This is a challenging review to write since I experienced nearly all of this book’s content directly as it was being written and as I was living and managing through the events described.
Let me attempt it anyway.
Melissa and Jonathan Nightingale are cofounders of Raw Signal Group, a company that builds better bosses. I subscribe to their newsletter, a year of which is captured in this book. When the editions were coming out, I was a VP in a tech company at the time and caring for young children. During that year, our home became our everything: hotel, restaurant, hair cutting salon, workplace, gaming studio, writing retreat, and play room.
It was a lot.
I found the original newsletters (now chapters in this book) so timely: they nearly always touched the thing I was sensing and not yet articulating for myself. Work issue clairvoyance isn’t taught in any MBA program I know of, but the Nightingales possess it in spades. Waiting for each edition to arrive every other Wednesday morning became part of my weekly ritual. I can say honestly that it was a lifeline.
Reading the essays now, some nearly two years later, is an exercise in bizarre reflection. We’ve been in and out of lockdown three times. My kids are back at school. My husband commutes in person to his same workplace two to three times a week. I’m the only one still working from home, in a completely different context. We are vaccinated, but the world and we are not the same.

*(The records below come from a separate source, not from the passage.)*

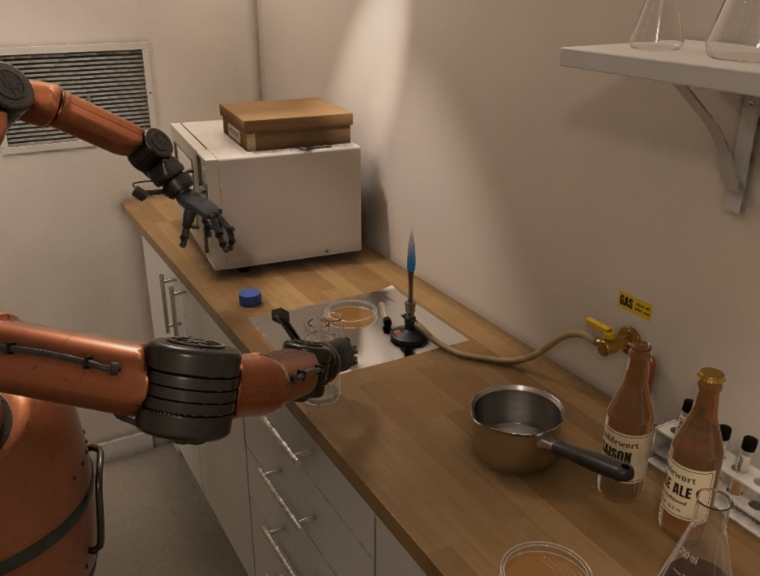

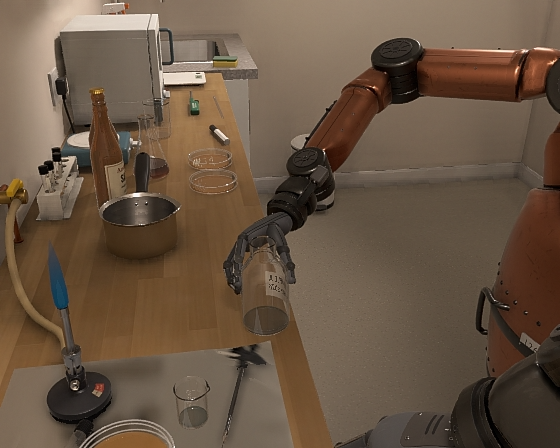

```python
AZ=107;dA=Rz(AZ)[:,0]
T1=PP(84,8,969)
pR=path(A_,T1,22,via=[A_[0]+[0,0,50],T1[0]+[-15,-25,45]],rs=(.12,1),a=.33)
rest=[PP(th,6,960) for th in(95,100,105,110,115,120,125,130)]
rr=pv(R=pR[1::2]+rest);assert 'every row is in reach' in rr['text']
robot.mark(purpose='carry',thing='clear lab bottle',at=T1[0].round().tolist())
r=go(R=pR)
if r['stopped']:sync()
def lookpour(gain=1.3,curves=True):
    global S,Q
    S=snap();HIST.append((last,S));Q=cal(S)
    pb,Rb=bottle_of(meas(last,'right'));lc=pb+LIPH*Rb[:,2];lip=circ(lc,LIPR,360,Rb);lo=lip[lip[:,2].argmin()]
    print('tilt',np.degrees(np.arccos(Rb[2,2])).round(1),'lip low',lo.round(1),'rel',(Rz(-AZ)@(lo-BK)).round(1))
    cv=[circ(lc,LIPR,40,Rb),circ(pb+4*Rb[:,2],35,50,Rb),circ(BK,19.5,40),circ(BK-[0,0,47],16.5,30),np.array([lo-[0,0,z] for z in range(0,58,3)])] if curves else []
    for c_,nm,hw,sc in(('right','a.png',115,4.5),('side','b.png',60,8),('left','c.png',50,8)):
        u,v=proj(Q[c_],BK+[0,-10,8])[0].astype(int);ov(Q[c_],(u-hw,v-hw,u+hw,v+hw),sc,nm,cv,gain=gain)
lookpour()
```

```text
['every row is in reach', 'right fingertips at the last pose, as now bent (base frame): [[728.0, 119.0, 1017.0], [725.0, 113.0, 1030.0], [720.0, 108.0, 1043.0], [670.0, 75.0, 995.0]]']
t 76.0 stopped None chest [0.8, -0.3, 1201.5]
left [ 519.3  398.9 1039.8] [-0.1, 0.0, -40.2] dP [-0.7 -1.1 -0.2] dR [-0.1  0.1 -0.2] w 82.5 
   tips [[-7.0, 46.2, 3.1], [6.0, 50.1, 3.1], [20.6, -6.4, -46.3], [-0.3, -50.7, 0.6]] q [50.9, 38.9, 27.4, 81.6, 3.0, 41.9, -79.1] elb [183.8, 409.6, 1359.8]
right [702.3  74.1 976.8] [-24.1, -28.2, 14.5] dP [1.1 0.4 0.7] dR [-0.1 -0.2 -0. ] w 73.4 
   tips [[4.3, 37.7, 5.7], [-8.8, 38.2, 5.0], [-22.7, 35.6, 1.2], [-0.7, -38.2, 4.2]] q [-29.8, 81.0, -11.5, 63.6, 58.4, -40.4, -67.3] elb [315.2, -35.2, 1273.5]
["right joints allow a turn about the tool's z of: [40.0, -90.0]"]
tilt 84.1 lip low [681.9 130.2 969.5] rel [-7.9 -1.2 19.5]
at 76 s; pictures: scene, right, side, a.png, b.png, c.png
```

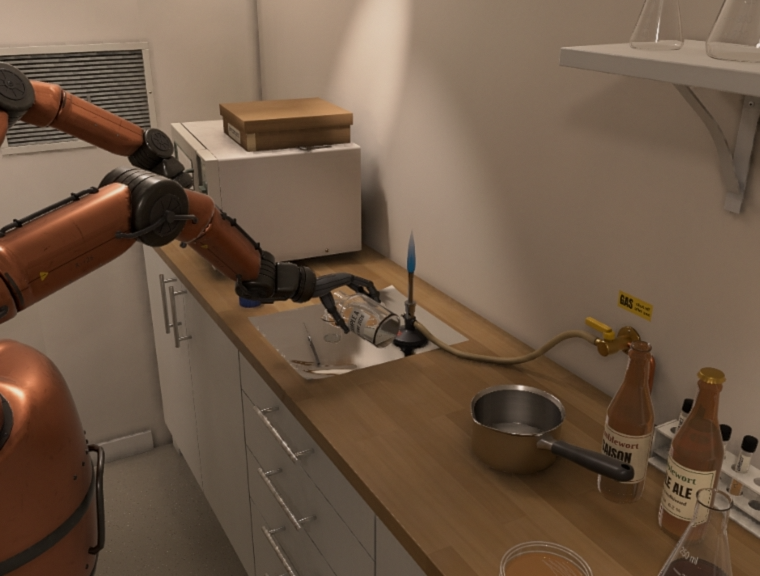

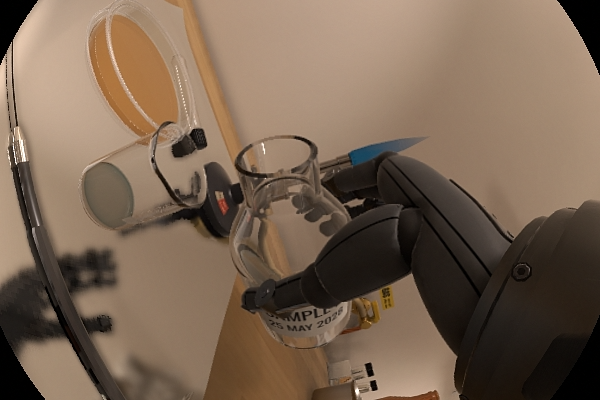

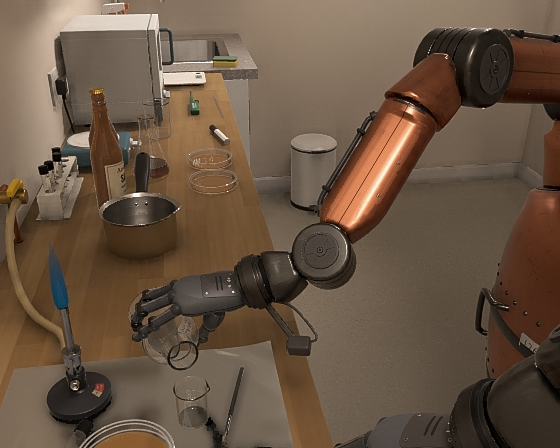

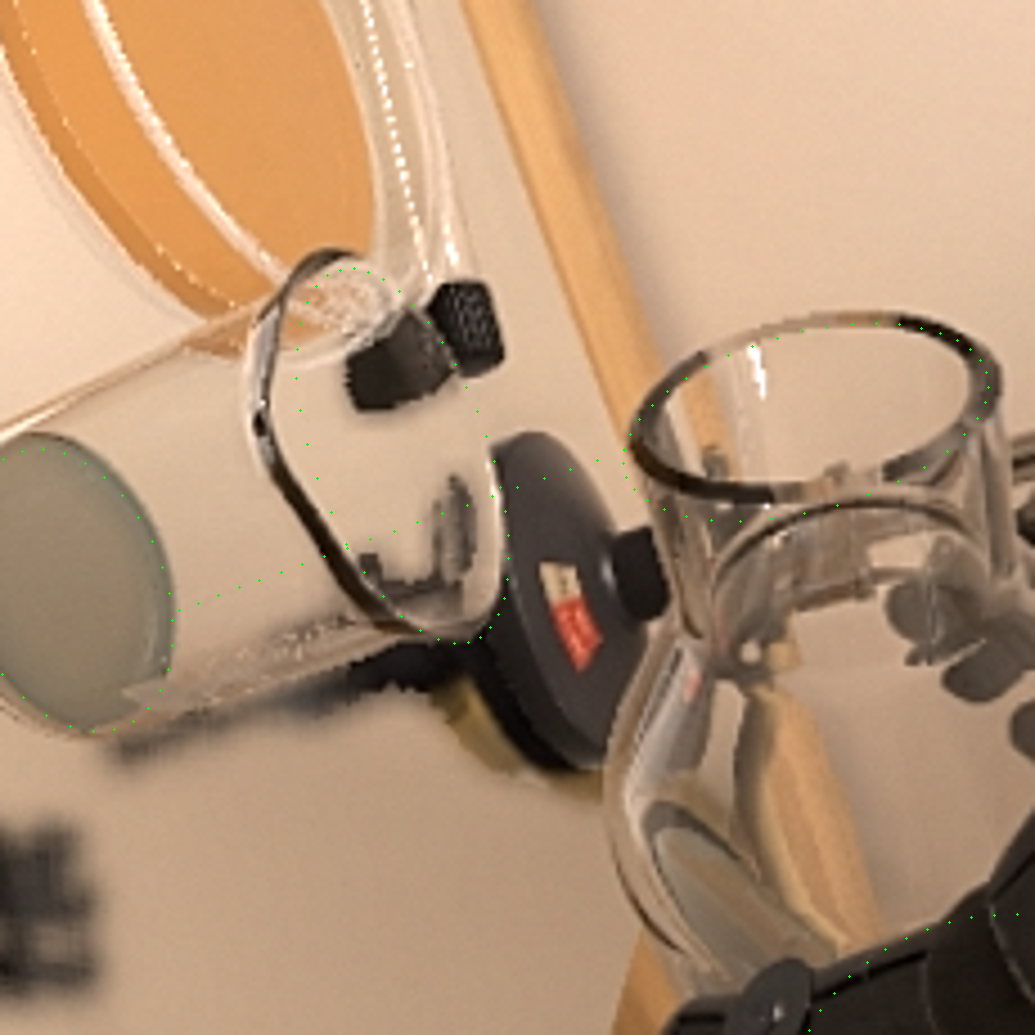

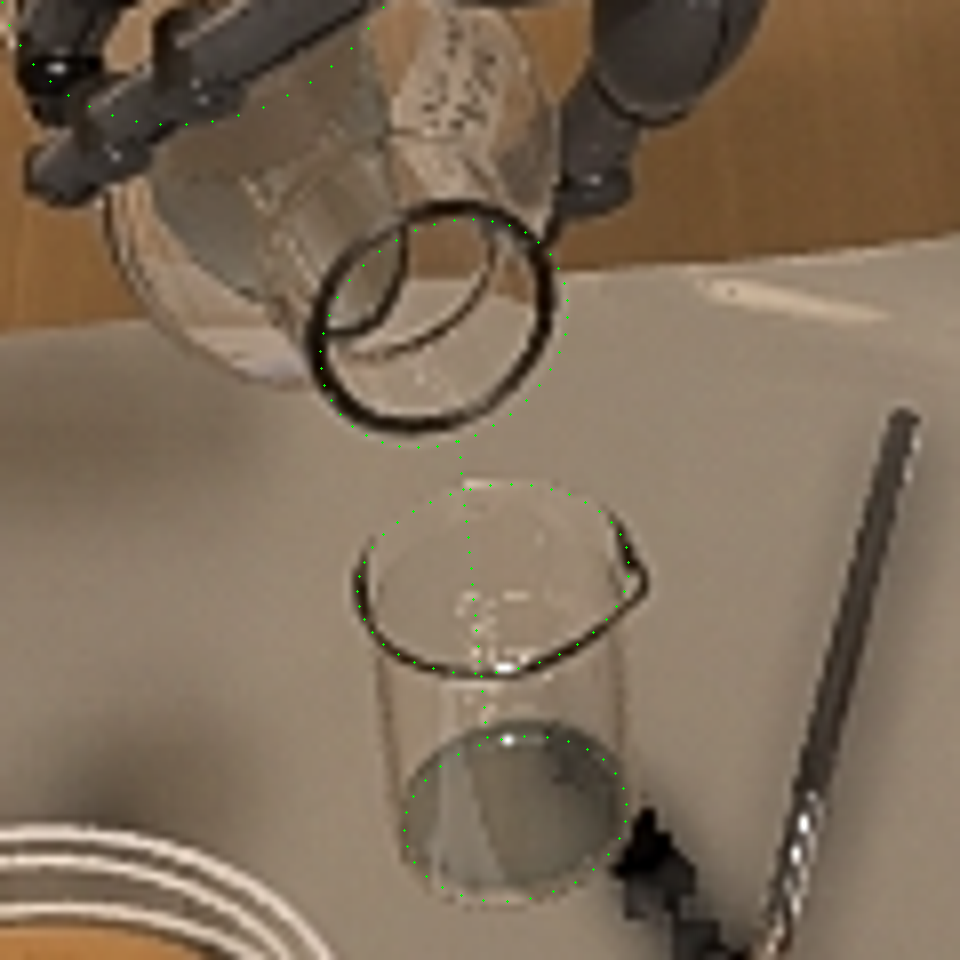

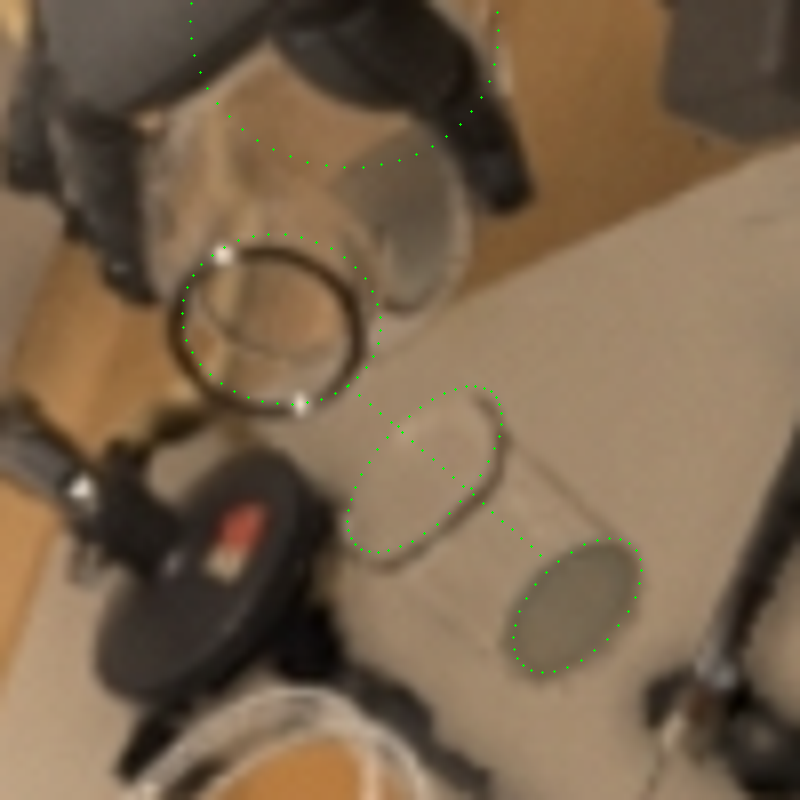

A lot of Unmanageable’s commentary about hybrid workplaces, the great resignation, equality and social justice rings as true in 2022 as it did in 2020/2021. At the same time, we’re collectively no closer to resolution on many topics the book discusses. There were many times during my re-read when I frowned in disappointment, aware of the hope I felt during that first year that everything would be clear or “normal” by now.
So, should you read this book?
Unmanageable isn’t as universal in its context as How F*cked Up Is Your Management?, the authors’ first book about how to be a better boss. If you’re looking for an introduction to RSG or a primer on bossing in general, that book is probably a better place to start.
At the same time, Unmanageable’s on the ground look into how work and bossing changed week-by-week gives as good an explanation for how work shifted, and how we got to where we are now, as you are likely to find.
I imagine it will be invaluable to new managers wanting to understand how the ground rules have changed and (someday) to historians wanting to know what this nightmare was like for middle management everywhere.